In Congress, key choices come after votes

Divided legislature puts premium on the people who reconcile House, Senate bills.

When the Senate passed its education bill six weeks ago, it was widely hailed as a model of bipartisan cooperation. But the measure is now facing a final obstacle, which could prevent it from reaching the president's desk for many weeks to come.

That's because it must first pass through a conference committee - a small group of members handpicked by House and Senate leaders who are now haggling over differences in their respective versions of the bill.

One of the last vestiges of the smoke-filled back room, the conference committee has been around in one form or another since the days of the first Congress. Designed to resolve discrepancies between House and Senate bills, it also gives individual members a final chance to cut deals and rework legislation - or delay a bill's passage, sometimes indefinitely.

Committees vary in size from just a handful of senators and representatives to several hundred - as was the case in 1981, when more than 250 members were conferees for then-President Reagan's budget bill.

Of course, when one party controls both chambers of Congress, they are often unnecessary, or are rubber-stamp affairs. During the GOP-led Congress of 1993-94, for example, only 62 of the 465 bills passed into law required a conference at all.

Pivotal role in split Congress

But now, with Republicans controlling the House and Democrats in charge of the Senate, more power is likely to rest with the small band of lawmakers who negotiate the final product.

Moreover, in a narrowly divided Congress, where the defection of a few members can determine the outcome of a vote, conference committees may become critical tools for the leadership to block legislation it can't defeat on the floor.

"With the houses split, what comes out of the two houses is going to be significantly different, more so than if they were both controlled by one or the other party," says Barbara Sinclair, a political scientist at the University of California at Los Angeles. And when the bills are that different, the conference committee has "much more room for discretion. Also much more room, probably, for making everybody in their home chambers mad."

The education conference began meeting last week and is proceeding on an accelerated schedule, though it appears unlikely to conclude before the August recess. The Senate also recently named conferees for an upcoming conference on bankruptcy legislation.

However, this kind of activity is relatively new for the 107th Congress.
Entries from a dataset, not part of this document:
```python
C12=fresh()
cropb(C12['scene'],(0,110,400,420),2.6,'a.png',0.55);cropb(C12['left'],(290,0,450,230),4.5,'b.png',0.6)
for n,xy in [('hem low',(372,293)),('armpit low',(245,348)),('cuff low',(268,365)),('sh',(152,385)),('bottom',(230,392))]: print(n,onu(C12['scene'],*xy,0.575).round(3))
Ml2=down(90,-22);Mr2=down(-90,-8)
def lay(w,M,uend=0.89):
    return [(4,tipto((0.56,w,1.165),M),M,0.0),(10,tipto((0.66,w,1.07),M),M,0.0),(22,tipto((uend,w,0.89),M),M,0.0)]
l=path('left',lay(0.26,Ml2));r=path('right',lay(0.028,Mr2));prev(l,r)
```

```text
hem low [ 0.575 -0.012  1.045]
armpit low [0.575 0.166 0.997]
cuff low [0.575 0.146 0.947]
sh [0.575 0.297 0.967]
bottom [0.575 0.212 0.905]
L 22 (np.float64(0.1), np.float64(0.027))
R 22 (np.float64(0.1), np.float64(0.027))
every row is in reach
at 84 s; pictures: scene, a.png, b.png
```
Before the Democrats gained control of the Senate, the Republican leadership controlling both houses had little use for conference committees.

For example, the final compromise on the president's tax cut was largely worked out by just four key lawmakers who were a fraction of the official committee: Sens. Charles Grassley (R), Max Baucus (D), and John Breaux (D), and Rep. Bill Thomas (R).

Although Rep. Charles Rangel (D) of New York was technically appointed as a tax-cut conferee, he was not included in any of the negotiations that took place - though that didn't stop him from showing up one night.

"Nobody had told him he wasn't invited, so he went down there," says Rep. Rangel's spokesman Dan Maffei. "They made it clear that he was not welcome."

Unofficial deal-making

Under a 1975 "sunshine law," conference committee meetings are supposed to be open. But in practice, say those familiar with the process, this can make it almost impossible for lawmakers to reach an agreement.

"In essence, these folks [would] have to sit up there in front of their friends, and their allies in the lobbying community, and ... retreat from those things they promised they would never, ever give up," says Professor Sinclair.

As a result, conferees wind up doing a great deal of their negotiating unofficially and behind closed doors. Often, it's the staff, rather than the members, who conduct the bulk of the meetings and act as the primary go-betweens. "By the time there is an open meeting, all the deals have been cut," says Sinclair.

Since the education conference committee had its first official meeting last week, staff meetings have been taking place "almost daily," says Dave Schnittger, an aide to Rep. John Boehmer (R) of Ohio, chairman of the conference.

"On a bill this size, you're going to see 80 to 90 percent of the meetings taking place at the staff level," he says, with lawmakers being brought in "either when there are agreements to be ratified or thorny issues that are in need of a breakthrough."

Sen. Edward Kennedy (D) of Massachusetts, the chief Senate negotiator, says he expects to hold an official meeting some time next week to ratify certain agreements.

The main sticking points conferees will need to work out have to do with questions of accountability and flexibility.

The House bill would hold schools to tougher standards than the Senate version, by requiring that they demonstrate not only progress among students overall, but progress in closing the achievement gap between minorities and disadvantaged children and their peers. Critics argue that this standard will doom many schools to failure.

The House bill also would give schools more flexibility in how they use federal funds than would the Senate version.

Another striking difference between the bills is cost. While the House bill calls for $23 billion in education spending next year, the Senate bill would require more than $41 billion.

But in the end, this difference may not be all that difficult to resolve, says Mr. Schnittger. "On an issue like that - and I'm not saying this is what's going to happen, by any means - you can always just split the difference," he says.

"Pick the number in the middle, and there's your compromise."